The Tax and Customs Board (MTA) has signed an agreement with Online accommodation and hospitality marketplace Airbnb which enables hosts to automatically report earnings.
Tax authority signs unique agreement with Airbnb
The MTA and Airbnb held a joint press conference on Wednesday, announcing the agreement's signing as well as the new system and its rationale.
The main premise, according to MTA deputy director Rivo Reitmann, is to keep things simple, meaning that Airbnb hosts who declare their income in line with requirements have nothing to be worried about.
Voluntary info sharing
A reported 2,600 Airbnb hosts in Estonia accommodated 130,000 guests in 2017; on average an Airbnb host sharing their accommodation 24 nights in a year could bring in €1,500 for their troubles.
The new system rests on a voluntary basis, something Mr Reitmann said had already worked successfully with taxi hailing app Taxify and ridesharing app Uber, leading to a rise in revenue on a yearly basis.

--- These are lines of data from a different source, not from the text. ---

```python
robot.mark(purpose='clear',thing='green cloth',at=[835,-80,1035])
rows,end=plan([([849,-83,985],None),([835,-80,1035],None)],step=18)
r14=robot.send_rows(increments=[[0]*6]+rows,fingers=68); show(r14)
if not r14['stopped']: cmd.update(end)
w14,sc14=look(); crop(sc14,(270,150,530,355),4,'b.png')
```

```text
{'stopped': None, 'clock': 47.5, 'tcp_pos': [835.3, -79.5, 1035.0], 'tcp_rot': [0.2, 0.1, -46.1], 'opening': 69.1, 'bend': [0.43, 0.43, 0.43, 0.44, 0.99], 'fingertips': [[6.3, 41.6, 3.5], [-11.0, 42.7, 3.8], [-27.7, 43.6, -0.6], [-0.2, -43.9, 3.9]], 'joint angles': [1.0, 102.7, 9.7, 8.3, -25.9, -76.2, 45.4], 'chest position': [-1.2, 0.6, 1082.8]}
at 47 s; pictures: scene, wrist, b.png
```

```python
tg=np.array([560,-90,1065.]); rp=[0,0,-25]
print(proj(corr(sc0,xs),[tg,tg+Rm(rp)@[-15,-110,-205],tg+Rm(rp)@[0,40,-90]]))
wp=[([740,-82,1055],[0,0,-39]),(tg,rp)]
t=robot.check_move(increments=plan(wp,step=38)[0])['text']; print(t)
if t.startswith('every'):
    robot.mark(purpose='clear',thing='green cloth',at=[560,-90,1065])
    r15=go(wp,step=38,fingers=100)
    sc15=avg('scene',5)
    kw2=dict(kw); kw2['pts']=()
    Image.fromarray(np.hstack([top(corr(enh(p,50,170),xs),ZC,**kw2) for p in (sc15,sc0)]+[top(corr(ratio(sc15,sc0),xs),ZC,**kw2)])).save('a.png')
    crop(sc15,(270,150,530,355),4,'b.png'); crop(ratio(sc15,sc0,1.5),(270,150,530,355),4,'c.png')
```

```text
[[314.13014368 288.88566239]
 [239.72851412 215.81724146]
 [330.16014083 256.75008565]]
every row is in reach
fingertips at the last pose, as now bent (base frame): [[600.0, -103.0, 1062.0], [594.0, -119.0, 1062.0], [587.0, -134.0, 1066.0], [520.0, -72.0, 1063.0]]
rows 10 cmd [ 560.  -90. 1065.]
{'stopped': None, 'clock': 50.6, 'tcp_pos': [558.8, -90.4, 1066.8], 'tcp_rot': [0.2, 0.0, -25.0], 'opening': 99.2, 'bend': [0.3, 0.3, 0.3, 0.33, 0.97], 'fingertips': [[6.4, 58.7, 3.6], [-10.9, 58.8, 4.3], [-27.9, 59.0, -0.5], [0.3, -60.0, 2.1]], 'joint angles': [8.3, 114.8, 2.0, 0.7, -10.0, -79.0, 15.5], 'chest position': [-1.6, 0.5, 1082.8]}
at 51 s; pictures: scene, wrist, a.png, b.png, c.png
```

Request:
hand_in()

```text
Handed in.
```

Under the voluntary system, an Airbnb host simply has to give consent to the company to share their details with the MTA, after which any tax payable will be calculated and added to the individual's tax return for the year.
The simplification is in line with both Estonian authorities' vision of a streamlined, e-Estonia, and Airbnb's mission to evangelise the home-sharing economy globally.
Where it differs from Taxify and Uber is that the agreement is international, whereas the latter retain local representatives in Estonia.
"We believe tax collection needs to be simple, clear and user-friendly. The online sharing economy allows people to provide services in an efficient manner, but also make it easier to fulfil tax obligations. The collaboration with Airbnb will make paying taxes even simpler for hosts who share their homes in Estonia,'' said Mr Reitmann.
First of its kind
Airbnb's Director for Public Policy for Europe, the Middle East and North Africa, Patrick Robinson, said that whilst the company has concluded aroudn 500 agreements with national authorities worldwide, Estonia, was the first place where user-friendly tech had been used in this way.
"Hosts want to pay their fair share of tax and we want to help. By working together with the Estonian authorities, a champion in e-governance and strong supporter of the sharing economy, we are making income tax simpler for hosts, while helping the government to benefit from new revenue streams generated by home sharing. We want to be good partners in Estonia and work with more governments around the world to spread the benefits of home sharing,'' Mr Robinson said.
The voluntary reporting tool goes live to users on 14 December, it is reported.
Since 2016 legal individuals have been requried, when submitting a tax return, to declare any rental income, which is subject to income tax. The Estonian Association of Hotels and Restaurants (EHRL) had earlier criticised Airbnb for unfair competition and encouraging a hidden economy in the sector.